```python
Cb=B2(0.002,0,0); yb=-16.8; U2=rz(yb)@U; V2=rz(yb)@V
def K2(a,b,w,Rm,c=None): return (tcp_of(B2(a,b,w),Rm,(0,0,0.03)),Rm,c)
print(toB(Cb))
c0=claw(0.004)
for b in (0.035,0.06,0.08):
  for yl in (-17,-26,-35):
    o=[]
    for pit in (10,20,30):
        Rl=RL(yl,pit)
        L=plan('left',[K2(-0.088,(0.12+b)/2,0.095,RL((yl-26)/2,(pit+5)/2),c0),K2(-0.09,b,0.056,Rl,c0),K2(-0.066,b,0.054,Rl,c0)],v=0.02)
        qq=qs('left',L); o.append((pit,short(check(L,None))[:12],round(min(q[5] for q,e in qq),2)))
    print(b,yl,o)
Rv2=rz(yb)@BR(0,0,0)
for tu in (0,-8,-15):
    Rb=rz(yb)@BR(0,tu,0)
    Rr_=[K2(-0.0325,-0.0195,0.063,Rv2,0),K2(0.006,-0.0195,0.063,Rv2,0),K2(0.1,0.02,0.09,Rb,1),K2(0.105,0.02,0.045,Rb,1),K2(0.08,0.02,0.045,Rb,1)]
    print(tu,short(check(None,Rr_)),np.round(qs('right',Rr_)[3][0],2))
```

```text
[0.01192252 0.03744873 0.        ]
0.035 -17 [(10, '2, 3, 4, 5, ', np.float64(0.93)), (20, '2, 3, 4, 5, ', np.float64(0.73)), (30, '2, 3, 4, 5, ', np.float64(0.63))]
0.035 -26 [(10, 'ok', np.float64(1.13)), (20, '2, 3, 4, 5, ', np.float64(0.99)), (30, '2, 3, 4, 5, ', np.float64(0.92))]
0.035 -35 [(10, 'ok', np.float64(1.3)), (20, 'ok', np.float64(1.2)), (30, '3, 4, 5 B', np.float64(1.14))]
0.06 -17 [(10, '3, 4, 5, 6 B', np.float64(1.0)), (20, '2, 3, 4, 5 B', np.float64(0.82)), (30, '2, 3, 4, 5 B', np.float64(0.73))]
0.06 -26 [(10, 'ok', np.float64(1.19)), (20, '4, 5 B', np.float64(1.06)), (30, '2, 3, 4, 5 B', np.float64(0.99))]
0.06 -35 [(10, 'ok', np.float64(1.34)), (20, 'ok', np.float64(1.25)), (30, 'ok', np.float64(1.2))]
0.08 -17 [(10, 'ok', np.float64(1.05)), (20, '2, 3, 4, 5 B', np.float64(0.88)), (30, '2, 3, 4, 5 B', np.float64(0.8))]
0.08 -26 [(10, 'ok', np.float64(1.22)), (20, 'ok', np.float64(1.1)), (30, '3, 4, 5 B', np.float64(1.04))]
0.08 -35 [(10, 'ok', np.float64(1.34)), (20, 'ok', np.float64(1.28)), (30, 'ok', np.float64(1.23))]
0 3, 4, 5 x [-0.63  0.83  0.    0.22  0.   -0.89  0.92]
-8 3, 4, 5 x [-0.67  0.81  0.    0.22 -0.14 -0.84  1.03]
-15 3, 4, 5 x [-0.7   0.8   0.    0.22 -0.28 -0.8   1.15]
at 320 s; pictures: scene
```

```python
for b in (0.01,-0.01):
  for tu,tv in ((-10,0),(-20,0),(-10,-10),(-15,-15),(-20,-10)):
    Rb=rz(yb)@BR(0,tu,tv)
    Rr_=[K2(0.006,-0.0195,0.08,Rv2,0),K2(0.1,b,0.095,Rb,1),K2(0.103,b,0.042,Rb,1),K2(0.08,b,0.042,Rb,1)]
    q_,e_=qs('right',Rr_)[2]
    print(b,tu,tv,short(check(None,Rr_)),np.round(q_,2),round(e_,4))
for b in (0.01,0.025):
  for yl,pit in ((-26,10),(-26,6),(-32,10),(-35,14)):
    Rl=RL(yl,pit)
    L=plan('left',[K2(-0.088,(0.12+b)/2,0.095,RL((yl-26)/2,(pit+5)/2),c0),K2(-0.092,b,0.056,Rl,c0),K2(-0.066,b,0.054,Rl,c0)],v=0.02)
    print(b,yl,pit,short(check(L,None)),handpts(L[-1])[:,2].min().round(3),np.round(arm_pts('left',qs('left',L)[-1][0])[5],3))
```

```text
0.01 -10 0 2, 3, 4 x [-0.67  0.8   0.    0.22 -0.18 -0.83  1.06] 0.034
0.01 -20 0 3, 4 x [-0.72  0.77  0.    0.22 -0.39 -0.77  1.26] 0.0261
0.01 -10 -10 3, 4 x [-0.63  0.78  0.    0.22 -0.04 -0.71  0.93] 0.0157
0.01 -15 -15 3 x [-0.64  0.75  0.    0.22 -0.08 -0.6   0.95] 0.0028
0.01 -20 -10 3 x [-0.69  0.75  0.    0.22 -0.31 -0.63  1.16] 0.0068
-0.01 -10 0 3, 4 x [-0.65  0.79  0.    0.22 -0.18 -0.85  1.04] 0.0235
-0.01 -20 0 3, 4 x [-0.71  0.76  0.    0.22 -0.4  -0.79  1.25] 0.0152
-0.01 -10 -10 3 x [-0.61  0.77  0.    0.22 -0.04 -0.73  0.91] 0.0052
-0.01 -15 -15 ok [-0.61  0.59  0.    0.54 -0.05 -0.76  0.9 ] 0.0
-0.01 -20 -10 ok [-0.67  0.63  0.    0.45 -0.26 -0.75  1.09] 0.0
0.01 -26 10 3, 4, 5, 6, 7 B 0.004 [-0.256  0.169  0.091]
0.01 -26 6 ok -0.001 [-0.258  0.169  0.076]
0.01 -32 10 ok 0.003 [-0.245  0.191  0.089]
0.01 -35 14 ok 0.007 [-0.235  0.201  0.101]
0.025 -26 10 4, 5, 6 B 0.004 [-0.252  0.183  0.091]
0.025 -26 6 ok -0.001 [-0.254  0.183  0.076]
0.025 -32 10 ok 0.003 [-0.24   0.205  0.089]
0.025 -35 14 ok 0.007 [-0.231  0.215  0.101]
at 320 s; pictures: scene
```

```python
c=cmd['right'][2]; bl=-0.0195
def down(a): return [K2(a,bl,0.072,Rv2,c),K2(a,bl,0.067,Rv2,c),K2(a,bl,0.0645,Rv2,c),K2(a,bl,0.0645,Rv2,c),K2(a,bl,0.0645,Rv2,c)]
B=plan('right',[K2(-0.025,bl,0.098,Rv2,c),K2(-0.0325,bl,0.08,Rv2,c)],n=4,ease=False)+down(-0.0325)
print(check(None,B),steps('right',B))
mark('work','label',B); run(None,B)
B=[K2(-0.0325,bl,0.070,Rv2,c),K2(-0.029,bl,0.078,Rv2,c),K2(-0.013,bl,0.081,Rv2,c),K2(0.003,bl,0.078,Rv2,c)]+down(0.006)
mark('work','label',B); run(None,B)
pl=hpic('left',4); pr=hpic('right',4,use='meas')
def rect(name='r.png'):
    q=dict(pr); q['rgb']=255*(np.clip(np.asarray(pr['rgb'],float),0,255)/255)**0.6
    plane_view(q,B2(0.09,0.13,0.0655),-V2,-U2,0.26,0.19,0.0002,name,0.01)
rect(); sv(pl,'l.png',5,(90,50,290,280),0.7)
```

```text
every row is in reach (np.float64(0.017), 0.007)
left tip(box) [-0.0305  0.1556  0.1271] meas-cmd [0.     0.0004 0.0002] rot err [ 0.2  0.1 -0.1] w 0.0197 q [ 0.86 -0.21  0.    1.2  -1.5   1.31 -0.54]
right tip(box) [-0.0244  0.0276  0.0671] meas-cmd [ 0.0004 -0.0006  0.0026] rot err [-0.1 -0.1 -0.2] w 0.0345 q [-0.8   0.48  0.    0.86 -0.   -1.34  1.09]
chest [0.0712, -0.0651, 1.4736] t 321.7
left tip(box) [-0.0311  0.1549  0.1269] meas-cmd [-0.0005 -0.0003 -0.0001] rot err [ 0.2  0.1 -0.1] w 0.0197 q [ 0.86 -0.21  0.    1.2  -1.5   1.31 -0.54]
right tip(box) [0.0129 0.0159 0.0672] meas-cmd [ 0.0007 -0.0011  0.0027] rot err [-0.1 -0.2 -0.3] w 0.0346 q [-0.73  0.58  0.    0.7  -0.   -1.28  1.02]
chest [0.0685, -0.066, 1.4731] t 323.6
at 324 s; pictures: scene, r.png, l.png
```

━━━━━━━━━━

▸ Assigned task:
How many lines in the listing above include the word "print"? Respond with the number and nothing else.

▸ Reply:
6